The scale of the challenge is enormous: How do a small number of neural progenitor cells expand to ultimately form close to 100 billion neurons, roughly the same number of glia, and tens of trillions of precise connections among the neurons to create the brain’s complex circuitry? And how are these normal developmental processes disrupted to cause a range of neuropsychiatric syndromes?

Highlighting the contributions made to the field by Nan Yang, PhD; Deanna Benson, PhD; and Silvia De Rubeis, PhD

Learn how Friedman Brain Institute scientists are exploring the molecular, cellular, and systems-level mechanisms regulating brain development and function and gaining new insights into neurodevelopmental disorders.

Genetic basis of brain function

During the past decade, genetics has been a critical area of focus in understanding autism spectrum disorders (ASDs) and, with the identification of rare and highly penetrant damaging variants and associated genes, much progress has been made. Beyond the immediate diagnostic benefits, these findings have potential for translating discoveries into novel experimental models and drug development for precision treatment.

Genomic advances have revealed that ASD risk genes converge on two key biological pathways: those that encode proteins involved in synaptic function or in chromatin remodeling. Also, gene expression profiling studies have facilitated the identification of the high-risk period for ASDs to the mid-fetal development of the neocortex, specifically in glutamatergic neuronal populations (see Figure 1).

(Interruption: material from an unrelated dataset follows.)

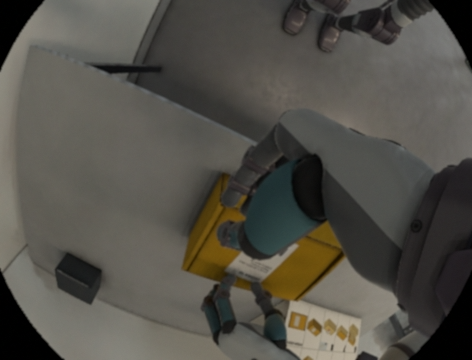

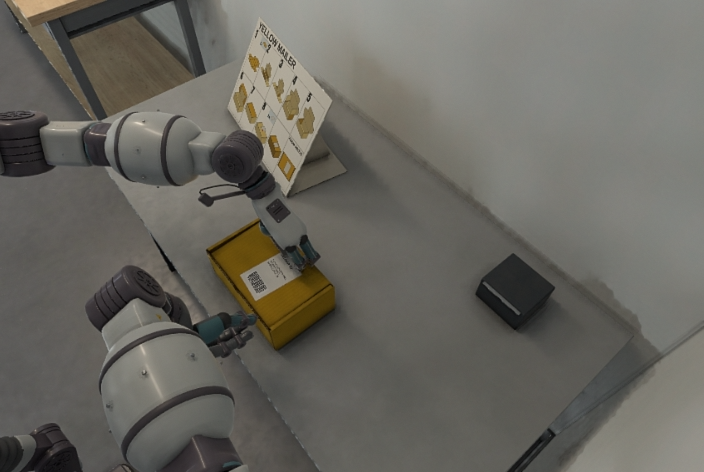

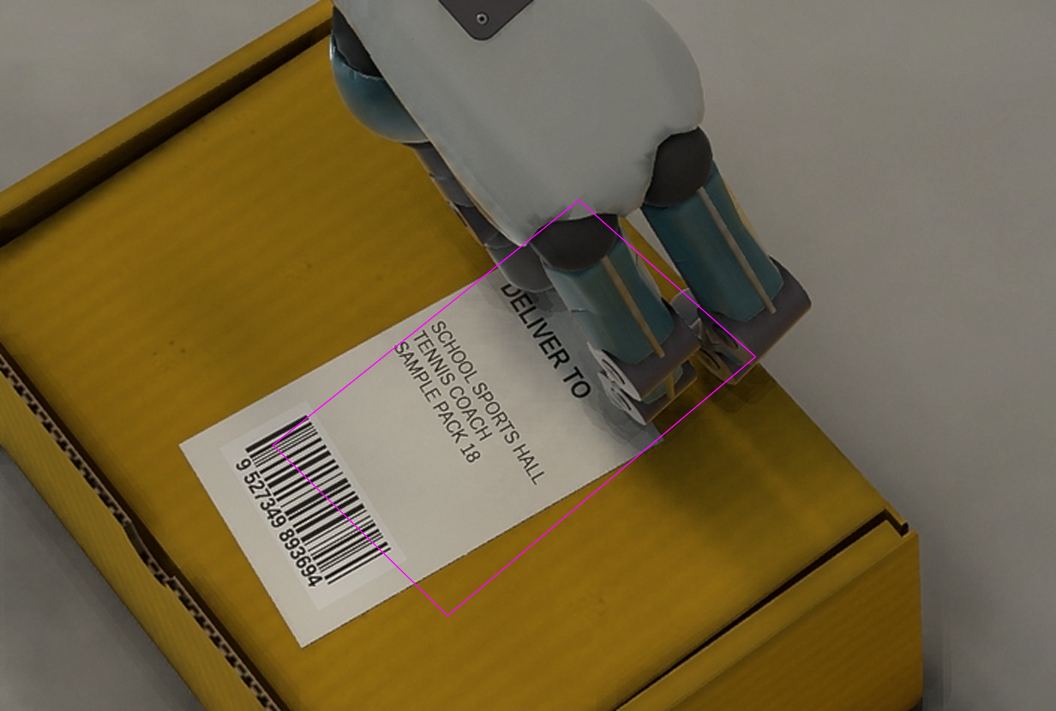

Genetic studies further inform the development of animal models with construct (etiological) validity for ASD-associated mutations. Parallel optogenetic and chemogenetic strategies have unveiled defective circuit functions in these genetic mouse models of ASDs that underlie specific behavioral abnormalities.

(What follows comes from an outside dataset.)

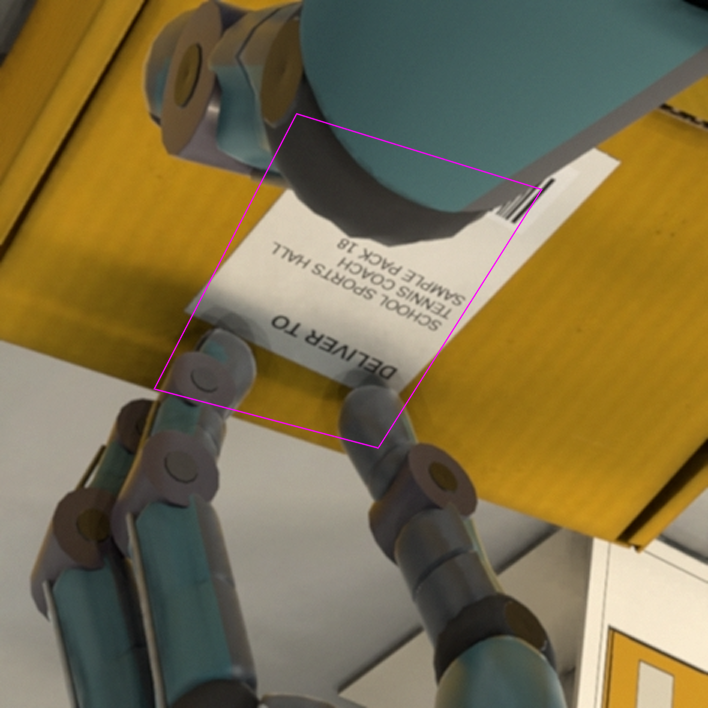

For example, these findings have identified neural substrates of normal and disrupted social behavior and their developmental trajectories. Notably, while ASD susceptibility is established during prenatal development, there are many demonstrations in genetic rodent models that correction of the underlying gene abnormality during juvenile periods or even adulthood mitigates disease-related phenotypes. These findings suggest that specific cells and circuits remain malleable and possibly amenable to intervention, offering considerable hope for a new era of therapeutics.

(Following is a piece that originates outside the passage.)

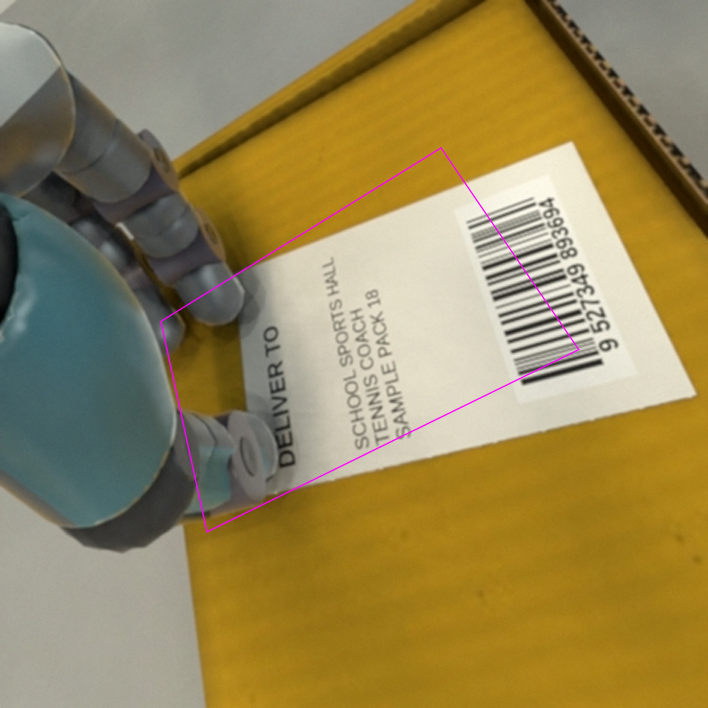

These are just some examples of the pioneering work under way in The Friedman Brain Institute’s Seaver Autism Center for Research and Treatment.

Reconstructing the brain

Over the past 5-10 years, significant progress has been made in developing in vitro human cell models, providing a better understanding of the biology of the human brain and disease etiology. The advent of induced pluripotent stem cells (iPSCs) in 2006 expedited the generation of functional human neural circuits and 3D structures (known as organoids) in a petri dish. The Alper Center for Neural Development and Regeneration of The Friedman Brain Institute organizes numerous efforts at Mount Sinai in this exciting new research area.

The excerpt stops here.